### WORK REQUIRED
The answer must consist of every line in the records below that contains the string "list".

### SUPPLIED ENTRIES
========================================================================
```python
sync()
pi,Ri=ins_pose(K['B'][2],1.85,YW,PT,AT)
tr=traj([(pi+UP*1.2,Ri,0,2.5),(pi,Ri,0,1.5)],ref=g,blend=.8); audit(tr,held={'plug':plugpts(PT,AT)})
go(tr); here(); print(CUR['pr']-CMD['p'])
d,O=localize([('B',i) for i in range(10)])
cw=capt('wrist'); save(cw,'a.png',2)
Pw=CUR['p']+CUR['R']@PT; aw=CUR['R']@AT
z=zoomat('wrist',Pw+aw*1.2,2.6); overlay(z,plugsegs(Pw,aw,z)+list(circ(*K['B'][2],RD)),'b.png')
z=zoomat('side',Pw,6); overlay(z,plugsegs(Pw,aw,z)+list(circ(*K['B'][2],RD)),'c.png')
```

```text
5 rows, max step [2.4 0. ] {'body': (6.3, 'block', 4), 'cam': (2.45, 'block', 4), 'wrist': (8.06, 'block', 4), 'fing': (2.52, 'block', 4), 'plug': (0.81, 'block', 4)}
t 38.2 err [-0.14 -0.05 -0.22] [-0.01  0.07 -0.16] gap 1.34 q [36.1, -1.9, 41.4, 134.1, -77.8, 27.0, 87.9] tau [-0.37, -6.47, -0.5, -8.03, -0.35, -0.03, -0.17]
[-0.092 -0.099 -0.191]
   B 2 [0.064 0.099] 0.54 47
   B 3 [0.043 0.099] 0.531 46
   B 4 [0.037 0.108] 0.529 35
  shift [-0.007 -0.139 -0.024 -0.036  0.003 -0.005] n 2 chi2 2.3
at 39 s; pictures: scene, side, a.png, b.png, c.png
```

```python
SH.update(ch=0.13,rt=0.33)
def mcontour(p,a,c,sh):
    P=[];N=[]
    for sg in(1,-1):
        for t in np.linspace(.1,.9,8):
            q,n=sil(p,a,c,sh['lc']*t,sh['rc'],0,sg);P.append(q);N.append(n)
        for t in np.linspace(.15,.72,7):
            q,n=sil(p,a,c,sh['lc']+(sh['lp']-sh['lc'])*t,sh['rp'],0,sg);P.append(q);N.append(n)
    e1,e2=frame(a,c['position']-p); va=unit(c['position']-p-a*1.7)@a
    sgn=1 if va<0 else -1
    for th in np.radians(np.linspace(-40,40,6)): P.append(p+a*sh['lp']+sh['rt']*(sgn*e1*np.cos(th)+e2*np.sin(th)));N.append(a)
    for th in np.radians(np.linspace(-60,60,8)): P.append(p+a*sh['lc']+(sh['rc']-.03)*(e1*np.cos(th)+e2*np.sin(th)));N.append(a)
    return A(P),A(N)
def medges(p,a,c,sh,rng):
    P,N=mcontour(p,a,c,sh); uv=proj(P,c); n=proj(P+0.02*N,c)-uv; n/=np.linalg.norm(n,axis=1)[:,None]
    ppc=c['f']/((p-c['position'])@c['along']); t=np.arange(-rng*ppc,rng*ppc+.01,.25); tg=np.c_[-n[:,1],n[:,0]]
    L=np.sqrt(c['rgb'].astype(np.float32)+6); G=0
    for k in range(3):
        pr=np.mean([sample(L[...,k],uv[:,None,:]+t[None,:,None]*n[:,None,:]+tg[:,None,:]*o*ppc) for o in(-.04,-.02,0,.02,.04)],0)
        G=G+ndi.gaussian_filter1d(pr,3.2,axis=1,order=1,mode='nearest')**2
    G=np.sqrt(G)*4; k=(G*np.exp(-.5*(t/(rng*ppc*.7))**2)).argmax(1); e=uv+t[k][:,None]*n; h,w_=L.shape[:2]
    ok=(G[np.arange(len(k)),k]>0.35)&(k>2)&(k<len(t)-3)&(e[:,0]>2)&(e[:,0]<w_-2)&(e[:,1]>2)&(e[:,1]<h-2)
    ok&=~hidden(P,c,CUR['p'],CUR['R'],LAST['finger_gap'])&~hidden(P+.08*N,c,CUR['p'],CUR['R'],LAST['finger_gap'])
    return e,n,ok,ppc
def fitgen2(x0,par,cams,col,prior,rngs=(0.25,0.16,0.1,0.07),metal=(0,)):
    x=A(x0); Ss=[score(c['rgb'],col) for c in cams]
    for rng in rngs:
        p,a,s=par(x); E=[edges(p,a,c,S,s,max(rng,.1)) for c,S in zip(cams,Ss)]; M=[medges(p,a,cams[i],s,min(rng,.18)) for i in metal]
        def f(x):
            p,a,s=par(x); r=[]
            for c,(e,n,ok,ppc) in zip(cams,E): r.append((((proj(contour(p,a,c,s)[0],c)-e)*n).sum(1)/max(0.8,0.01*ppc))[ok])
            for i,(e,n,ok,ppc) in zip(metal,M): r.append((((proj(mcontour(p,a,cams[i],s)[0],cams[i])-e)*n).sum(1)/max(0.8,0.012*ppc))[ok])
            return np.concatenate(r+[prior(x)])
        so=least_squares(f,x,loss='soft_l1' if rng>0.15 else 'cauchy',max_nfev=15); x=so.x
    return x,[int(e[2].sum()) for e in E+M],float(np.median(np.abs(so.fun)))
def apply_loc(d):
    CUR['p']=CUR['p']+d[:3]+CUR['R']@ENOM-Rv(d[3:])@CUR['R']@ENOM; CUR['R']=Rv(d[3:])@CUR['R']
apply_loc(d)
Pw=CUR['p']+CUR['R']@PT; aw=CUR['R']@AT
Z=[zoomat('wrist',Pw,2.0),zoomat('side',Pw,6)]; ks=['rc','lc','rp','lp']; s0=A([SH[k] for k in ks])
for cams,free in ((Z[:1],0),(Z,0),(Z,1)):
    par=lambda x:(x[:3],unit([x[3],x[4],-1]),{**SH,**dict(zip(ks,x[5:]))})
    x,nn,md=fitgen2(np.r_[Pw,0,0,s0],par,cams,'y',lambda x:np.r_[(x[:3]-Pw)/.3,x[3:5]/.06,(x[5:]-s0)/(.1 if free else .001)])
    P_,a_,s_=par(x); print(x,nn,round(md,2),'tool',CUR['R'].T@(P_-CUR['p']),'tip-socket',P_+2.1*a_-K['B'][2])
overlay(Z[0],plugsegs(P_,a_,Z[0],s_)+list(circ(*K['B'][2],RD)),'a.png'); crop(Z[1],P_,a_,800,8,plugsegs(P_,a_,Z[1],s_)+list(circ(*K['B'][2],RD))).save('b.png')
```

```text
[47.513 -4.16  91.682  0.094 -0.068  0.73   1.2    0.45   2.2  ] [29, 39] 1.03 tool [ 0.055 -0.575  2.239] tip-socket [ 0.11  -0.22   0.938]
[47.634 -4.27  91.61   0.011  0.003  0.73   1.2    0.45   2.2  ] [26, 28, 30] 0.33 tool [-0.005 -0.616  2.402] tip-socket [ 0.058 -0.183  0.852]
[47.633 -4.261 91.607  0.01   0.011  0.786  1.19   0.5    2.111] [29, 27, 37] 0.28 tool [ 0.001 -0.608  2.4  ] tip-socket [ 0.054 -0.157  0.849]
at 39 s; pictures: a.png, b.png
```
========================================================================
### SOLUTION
z=zoomat('wrist',Pw+aw*1.2,2.6); overlay(z,plugsegs(Pw,aw,z)+list(circ(*K['B'][2],RD)),'b.png')
z=zoomat('side',Pw,6); overlay(z,plugsegs(Pw,aw,z)+list(circ(*K['B'][2],RD)),'c.png')
overlay(Z[0],plugsegs(P_,a_,Z[0],s_)+list(circ(*K['B'][2],RD)),'a.png'); crop(Z[1],P_,a_,800,8,plugsegs(P_,a_,Z[1],s_)+list(circ(*K['B'][2],RD))).save('b.png')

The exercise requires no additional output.